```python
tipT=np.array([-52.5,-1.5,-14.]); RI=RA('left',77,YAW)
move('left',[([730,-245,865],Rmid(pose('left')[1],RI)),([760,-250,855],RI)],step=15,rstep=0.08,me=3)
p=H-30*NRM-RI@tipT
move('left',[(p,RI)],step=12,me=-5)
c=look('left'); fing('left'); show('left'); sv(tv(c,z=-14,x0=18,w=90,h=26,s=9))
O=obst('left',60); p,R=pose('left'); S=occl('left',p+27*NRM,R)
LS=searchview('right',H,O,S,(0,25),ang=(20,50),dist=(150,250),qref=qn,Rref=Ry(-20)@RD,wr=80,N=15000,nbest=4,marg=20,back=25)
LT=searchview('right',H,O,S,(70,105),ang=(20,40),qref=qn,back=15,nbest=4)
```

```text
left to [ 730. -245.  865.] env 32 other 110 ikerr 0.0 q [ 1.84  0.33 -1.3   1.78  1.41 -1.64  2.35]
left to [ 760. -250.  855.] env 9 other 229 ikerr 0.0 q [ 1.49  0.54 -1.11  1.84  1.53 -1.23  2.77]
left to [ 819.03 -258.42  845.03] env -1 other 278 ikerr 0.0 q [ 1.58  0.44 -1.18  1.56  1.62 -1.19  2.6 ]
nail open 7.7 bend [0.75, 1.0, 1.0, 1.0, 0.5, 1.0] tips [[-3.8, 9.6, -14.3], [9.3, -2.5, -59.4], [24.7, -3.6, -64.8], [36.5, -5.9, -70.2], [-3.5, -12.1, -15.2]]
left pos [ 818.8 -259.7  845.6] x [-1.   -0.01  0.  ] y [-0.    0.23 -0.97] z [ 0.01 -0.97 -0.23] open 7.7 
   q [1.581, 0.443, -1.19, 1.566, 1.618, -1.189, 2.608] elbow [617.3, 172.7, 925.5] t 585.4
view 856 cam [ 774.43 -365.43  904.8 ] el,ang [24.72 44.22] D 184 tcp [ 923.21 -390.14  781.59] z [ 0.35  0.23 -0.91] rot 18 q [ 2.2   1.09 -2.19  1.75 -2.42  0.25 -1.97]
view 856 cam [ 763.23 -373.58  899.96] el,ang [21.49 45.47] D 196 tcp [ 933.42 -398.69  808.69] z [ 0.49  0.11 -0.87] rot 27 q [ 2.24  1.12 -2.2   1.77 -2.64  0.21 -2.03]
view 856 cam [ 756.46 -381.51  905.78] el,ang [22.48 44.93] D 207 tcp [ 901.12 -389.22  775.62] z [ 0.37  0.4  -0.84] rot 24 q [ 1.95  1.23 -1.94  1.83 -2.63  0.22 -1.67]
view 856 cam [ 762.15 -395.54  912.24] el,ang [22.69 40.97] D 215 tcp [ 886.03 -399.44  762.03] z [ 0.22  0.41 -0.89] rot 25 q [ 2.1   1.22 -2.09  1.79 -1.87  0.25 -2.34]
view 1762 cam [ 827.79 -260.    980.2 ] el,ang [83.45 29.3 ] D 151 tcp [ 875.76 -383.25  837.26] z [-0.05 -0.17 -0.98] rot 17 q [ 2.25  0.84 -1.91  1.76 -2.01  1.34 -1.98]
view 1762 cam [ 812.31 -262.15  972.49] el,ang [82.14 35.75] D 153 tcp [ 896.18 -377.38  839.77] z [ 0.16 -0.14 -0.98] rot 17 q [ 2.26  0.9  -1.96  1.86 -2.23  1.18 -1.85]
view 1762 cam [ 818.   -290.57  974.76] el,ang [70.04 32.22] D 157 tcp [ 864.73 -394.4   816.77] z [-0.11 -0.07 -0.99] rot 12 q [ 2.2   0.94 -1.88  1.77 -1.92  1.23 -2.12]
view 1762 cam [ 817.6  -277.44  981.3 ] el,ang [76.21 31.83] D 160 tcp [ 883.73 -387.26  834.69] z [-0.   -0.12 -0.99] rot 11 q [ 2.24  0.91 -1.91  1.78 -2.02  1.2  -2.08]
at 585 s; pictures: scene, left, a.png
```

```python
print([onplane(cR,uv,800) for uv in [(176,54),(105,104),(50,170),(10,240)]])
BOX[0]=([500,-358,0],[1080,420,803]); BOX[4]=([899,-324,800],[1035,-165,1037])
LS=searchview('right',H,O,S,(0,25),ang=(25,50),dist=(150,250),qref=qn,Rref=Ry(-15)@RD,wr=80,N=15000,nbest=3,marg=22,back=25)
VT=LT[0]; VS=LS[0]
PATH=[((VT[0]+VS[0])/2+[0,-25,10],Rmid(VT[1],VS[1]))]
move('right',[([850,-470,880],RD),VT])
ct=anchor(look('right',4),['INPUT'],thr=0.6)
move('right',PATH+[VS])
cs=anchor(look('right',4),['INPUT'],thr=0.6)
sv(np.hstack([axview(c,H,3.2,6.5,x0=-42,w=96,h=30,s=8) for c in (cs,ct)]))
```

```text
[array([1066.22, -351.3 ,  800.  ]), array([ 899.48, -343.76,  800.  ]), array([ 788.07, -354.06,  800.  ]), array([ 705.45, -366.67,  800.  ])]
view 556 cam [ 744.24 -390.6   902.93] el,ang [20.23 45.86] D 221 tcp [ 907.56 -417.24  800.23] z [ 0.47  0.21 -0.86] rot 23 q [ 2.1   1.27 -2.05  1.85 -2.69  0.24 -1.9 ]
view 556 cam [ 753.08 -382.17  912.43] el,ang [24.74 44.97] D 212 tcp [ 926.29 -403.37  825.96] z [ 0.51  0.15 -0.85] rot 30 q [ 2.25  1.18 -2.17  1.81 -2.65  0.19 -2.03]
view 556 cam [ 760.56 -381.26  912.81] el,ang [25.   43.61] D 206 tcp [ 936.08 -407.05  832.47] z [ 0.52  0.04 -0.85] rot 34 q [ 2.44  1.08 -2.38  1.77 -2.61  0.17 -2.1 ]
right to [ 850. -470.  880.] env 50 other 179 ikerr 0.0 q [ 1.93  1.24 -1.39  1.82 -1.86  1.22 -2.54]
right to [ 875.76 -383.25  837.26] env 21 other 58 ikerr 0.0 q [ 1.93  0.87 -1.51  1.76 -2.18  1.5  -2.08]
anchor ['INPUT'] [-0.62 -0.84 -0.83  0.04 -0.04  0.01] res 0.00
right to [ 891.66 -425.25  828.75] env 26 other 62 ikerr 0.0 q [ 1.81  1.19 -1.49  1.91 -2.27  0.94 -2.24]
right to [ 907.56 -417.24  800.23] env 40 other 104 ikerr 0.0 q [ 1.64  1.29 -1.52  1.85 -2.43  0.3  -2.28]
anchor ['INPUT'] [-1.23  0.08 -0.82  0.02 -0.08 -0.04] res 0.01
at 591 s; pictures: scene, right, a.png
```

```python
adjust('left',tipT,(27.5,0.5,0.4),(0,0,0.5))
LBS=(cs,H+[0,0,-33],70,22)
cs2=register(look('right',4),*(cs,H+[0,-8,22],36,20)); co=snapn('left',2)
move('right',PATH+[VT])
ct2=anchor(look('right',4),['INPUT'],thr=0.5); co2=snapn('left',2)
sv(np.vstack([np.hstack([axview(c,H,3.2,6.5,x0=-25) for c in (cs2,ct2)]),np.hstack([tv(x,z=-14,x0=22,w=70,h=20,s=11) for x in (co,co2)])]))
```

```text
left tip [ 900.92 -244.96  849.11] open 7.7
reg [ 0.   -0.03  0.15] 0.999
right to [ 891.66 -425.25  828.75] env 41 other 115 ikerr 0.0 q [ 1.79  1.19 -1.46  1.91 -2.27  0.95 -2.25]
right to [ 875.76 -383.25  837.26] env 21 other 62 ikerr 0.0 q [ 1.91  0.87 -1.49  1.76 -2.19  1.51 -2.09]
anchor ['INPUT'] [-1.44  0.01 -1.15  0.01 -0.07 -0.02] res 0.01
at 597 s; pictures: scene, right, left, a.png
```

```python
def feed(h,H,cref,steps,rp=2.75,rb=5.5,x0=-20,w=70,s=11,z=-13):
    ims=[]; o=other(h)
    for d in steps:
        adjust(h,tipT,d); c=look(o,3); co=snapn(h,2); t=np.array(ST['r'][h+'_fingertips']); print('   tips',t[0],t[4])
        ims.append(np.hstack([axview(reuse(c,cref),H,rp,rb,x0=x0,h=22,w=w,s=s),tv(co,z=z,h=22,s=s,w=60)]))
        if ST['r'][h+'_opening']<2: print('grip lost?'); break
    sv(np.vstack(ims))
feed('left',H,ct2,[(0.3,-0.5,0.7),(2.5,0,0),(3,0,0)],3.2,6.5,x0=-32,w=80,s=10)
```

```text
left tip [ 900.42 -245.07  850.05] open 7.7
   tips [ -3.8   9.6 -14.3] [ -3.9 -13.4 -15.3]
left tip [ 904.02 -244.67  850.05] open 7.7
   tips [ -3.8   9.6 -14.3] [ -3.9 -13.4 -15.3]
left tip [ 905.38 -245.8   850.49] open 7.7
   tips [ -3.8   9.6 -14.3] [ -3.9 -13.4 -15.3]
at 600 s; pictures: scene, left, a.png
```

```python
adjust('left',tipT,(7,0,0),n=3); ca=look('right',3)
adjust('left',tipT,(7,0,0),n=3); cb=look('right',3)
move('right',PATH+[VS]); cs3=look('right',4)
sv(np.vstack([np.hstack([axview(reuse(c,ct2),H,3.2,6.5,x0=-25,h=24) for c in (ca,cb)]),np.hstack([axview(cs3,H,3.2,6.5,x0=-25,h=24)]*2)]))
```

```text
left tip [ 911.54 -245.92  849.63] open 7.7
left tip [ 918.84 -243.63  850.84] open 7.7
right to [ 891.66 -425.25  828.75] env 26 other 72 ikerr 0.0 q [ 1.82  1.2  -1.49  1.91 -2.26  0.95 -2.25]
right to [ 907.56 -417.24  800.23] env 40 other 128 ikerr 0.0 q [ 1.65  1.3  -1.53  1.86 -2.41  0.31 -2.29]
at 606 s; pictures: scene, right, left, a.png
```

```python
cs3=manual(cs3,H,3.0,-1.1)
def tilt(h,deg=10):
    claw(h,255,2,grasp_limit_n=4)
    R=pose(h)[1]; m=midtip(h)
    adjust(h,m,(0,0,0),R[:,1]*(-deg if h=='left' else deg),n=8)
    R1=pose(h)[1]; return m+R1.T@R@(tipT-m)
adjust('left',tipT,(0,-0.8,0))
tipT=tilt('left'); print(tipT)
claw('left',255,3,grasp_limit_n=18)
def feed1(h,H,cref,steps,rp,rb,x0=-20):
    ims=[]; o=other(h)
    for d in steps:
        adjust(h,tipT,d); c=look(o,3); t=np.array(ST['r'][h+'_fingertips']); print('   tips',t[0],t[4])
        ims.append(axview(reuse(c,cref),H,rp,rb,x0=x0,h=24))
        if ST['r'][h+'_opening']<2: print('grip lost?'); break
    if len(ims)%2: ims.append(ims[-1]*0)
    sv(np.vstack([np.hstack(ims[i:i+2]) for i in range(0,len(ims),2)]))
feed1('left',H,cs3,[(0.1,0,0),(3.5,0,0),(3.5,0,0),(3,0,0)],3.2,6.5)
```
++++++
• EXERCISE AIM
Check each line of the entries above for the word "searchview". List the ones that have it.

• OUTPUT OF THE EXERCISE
LS=searchview('right',H,O,S,(0,25),ang=(20,50),dist=(150,250),qref=qn,Rref=Ry(-20)@RD,wr=80,N=15000,nbest=4,marg=20,back=25)
LT=searchview('right',H,O,S,(70,105),ang=(20,40),qref=qn,back=15,nbest=4)
LS=searchview('right',H,O,S,(0,25),ang=(25,50),dist=(150,250),qref=qn,Rref=Ry(-15)@RD,wr=80,N=15000,nbest=3,marg=22,back=25)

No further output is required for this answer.